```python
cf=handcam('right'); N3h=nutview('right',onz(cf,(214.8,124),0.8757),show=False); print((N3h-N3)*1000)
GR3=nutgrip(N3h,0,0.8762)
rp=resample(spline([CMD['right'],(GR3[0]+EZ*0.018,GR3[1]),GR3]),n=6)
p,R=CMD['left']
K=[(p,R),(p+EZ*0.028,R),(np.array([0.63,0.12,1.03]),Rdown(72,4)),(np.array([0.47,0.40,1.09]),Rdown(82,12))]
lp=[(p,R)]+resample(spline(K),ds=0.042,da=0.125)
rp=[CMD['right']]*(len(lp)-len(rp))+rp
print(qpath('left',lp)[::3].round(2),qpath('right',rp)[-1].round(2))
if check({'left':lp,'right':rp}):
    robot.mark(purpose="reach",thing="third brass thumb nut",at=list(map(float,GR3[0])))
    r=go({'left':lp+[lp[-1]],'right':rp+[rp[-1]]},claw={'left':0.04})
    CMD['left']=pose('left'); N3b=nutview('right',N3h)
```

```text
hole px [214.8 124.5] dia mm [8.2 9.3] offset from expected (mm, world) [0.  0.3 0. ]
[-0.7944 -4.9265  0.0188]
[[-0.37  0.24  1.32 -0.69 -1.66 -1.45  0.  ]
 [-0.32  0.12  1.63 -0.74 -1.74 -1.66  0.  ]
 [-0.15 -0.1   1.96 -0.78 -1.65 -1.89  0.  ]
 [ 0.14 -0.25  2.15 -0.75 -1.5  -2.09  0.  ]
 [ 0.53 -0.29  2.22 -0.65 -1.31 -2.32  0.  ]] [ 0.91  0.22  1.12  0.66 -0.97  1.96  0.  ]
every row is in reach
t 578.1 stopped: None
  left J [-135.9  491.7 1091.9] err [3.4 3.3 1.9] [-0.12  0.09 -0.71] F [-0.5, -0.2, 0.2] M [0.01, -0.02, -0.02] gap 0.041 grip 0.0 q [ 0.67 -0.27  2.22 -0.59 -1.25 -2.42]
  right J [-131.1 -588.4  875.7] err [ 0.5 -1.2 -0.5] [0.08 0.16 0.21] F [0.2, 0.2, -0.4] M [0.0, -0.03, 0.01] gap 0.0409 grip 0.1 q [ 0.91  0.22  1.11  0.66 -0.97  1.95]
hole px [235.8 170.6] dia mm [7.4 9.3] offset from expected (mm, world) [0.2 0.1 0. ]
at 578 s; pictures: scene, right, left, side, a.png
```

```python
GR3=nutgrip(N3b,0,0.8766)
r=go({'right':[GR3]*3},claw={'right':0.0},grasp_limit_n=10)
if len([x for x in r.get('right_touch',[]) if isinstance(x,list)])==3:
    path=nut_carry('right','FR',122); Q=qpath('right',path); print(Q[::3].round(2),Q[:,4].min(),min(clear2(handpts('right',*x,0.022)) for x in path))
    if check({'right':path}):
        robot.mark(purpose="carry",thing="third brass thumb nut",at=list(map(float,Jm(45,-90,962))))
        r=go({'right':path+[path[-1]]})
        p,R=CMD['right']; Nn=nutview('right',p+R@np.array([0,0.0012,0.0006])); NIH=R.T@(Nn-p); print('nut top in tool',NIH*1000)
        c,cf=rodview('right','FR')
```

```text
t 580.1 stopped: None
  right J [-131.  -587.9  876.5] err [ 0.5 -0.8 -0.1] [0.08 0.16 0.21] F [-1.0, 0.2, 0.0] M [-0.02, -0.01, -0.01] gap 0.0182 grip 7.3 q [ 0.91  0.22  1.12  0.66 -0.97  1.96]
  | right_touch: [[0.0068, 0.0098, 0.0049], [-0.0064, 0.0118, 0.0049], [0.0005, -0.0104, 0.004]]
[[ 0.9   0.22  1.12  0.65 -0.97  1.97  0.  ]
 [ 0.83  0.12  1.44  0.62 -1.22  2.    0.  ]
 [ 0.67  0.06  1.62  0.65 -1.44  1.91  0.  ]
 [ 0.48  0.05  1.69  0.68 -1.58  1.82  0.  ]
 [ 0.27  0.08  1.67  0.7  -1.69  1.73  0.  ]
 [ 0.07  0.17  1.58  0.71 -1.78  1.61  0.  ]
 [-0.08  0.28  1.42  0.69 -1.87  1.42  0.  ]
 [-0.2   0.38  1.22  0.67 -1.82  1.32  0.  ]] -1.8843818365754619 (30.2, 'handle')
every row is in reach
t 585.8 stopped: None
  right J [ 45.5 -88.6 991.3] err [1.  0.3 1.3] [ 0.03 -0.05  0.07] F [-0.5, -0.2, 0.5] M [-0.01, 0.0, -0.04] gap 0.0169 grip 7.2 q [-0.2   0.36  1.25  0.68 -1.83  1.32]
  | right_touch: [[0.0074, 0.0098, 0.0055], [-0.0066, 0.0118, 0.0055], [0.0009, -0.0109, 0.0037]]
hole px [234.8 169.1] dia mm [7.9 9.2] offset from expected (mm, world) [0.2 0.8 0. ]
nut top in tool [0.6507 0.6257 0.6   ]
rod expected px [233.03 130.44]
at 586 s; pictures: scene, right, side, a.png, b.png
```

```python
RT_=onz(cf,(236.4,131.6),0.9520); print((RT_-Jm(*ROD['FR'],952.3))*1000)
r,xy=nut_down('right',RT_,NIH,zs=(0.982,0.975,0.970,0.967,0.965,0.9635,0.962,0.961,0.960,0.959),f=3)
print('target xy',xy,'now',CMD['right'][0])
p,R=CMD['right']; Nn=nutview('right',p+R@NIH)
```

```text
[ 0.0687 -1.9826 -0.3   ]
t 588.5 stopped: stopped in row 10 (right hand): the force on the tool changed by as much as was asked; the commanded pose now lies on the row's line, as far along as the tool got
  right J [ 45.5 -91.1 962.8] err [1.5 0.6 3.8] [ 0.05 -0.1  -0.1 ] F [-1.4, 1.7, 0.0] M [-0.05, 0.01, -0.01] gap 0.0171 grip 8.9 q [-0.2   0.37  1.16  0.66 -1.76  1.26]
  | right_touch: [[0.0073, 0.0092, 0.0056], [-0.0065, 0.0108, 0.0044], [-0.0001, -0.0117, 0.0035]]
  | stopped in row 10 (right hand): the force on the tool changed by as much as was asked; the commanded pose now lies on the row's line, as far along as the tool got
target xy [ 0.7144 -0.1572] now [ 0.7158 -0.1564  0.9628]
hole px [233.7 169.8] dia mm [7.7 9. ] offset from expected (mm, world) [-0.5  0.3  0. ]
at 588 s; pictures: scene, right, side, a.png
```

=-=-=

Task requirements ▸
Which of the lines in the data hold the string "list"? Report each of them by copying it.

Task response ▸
    robot.mark(purpose="reach",thing="third brass thumb nut",at=list(map(float,GR3[0])))
if len([x for x in r.get('right_touch',[]) if isinstance(x,list)])==3:
        robot.mark(purpose="carry",thing="third brass thumb nut",at=list(map(float,Jm(45,-90,962))))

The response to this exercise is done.